5 Ağustos 2010 Perşembe

Tütüyor Arkadaş


Çocukluğumda binaların yola bakan, büyük düz cepheleri boyanarak yapılıyordu dış mekan reklamcılığı, hatırladığım kadarıyla.
Zamanla billboardlar eklendi sokaklara.
Derken inşaatların koruma duvarları neden kullanılmasın diye düşünüldü sanırım. HSBC'nin saldırı sonrası yenilenen binasının inşaatı ya da Şişli'de, mezarlık arkasındaki inşaat...
Otobüsler turlarken neden reklam yapmasın denilip giydirilmedi mi?
Şoför koltuğunun arkasında duran plastik panoya duyuru asan insanlar, neden reklam da konmasın demiş bir ara.
Oraya reklam asılabiliyorsa, elimizle dayandığımız ve sık sık baktığımız tutacaklara yapılamaz mıydı?
Kim bilir, belki yakında biletimizi okuttuğumuz alanda da seyir esnasında reklamlar yayınlanır ya da bilet okuma mesajları; "Bıdı Bıdı Gazetesi iyi günler diler", "Yardımlarınızla var olan Mehmetçik Vakfı, biletinizin bittiğini uyarır"...

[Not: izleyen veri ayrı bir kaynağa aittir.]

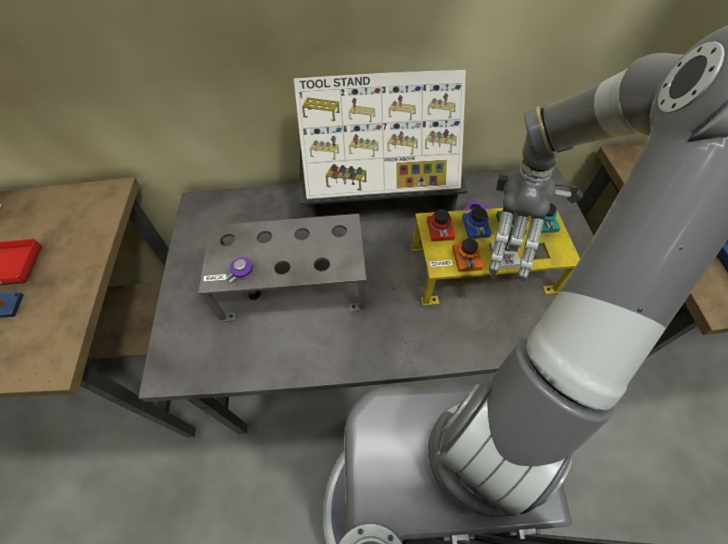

Billboardlara dönelim yine.
Birbirine atıfta bulunan yan yana reklamlar kullanıldı ama yöntem olarak sanırım esas tutulan, yanlamasına kocaman reklamlardı.
Devamında ne olur demiştik ki birşeyler kondu billboardlara, sandalyesinden mankenine... İki boyutlu sıkıcılık gitti. Hemen ardına o konuyorsa, ışık neden olmasın ki dendi, LED'leri döşediler ve görsel güzellik de arttı. Mesela sanırım PS3'ün reklamıydı, adamın gözlerinde ve fondaki şimşeğin ışıkları çok çekici yapmıştı...
Az önce ise, Knorr'un yeni bir reklamını gördüm. Çorbayı tüttürmüşler arkadaş. Kokusu da olacağını sanmıyorum, ama çorba görselinin üstünden buhar veriliyor...
Tebriklerimiz reklam sektörümüze gidiyor.
Umudum radyo reklamlarında da gelişme olması.